Hanshin Tigers – No. 4
- Infielder
- Born: November 10, 1995 (age 30) Sendai, Tōhoku, Japan
- Bats: RightThrows: Right

NPB debut
- May 19, 2018, for the Hanshin Tigers

NPB statistics (through 2025 season)
- Batting average: .213
- Home runs: 1
- Runs batted in: 26
- Stats at Baseball Reference

Teams
- Hanshin Tigers (2018–present);

Medals
Men's baseball
Representing Japan
18U Baseball World Cup
| Silver medal – second place | 2013 Taichung | Team |

= Takahiro Kumagai =

Japanese baseball player (born 1995)

Takahiro Kumagai (熊谷 敬宥, Kumagai Takahiro) is a Japanese professional baseball infielder for the Hanshin Tigers of Nippon Professional Baseball (NPB).

==Early baseball career==
Born in Sendai City, he started playing baseball with his friends as early as 2nd grade, played little league for the Nankodai Shonen baseball club, and joined the Nankodai Tobu Seniors in junior high.

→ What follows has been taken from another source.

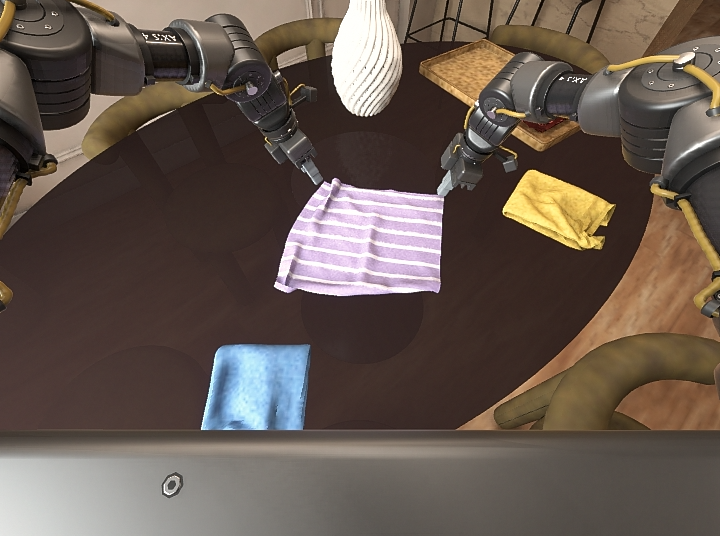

He entered Sendai Ikuei Gakuen High School, a known baseball powerhouse, and played short stop as his team participated twice in the Summer Koshien Tournaments. In his senior year, his team made it all the way to the Spring Koshien semi-finals, and during the summer nationals, he notched a walk-off hit to win the first round against Urawa Gakuin High School. After the nationals, he joined the national team as an outfielder to play in the 2013 18U Baseball World Cup. As the 2nd batter, he helped Japan win the runner up by recording 8 hits and 5 stolen bases.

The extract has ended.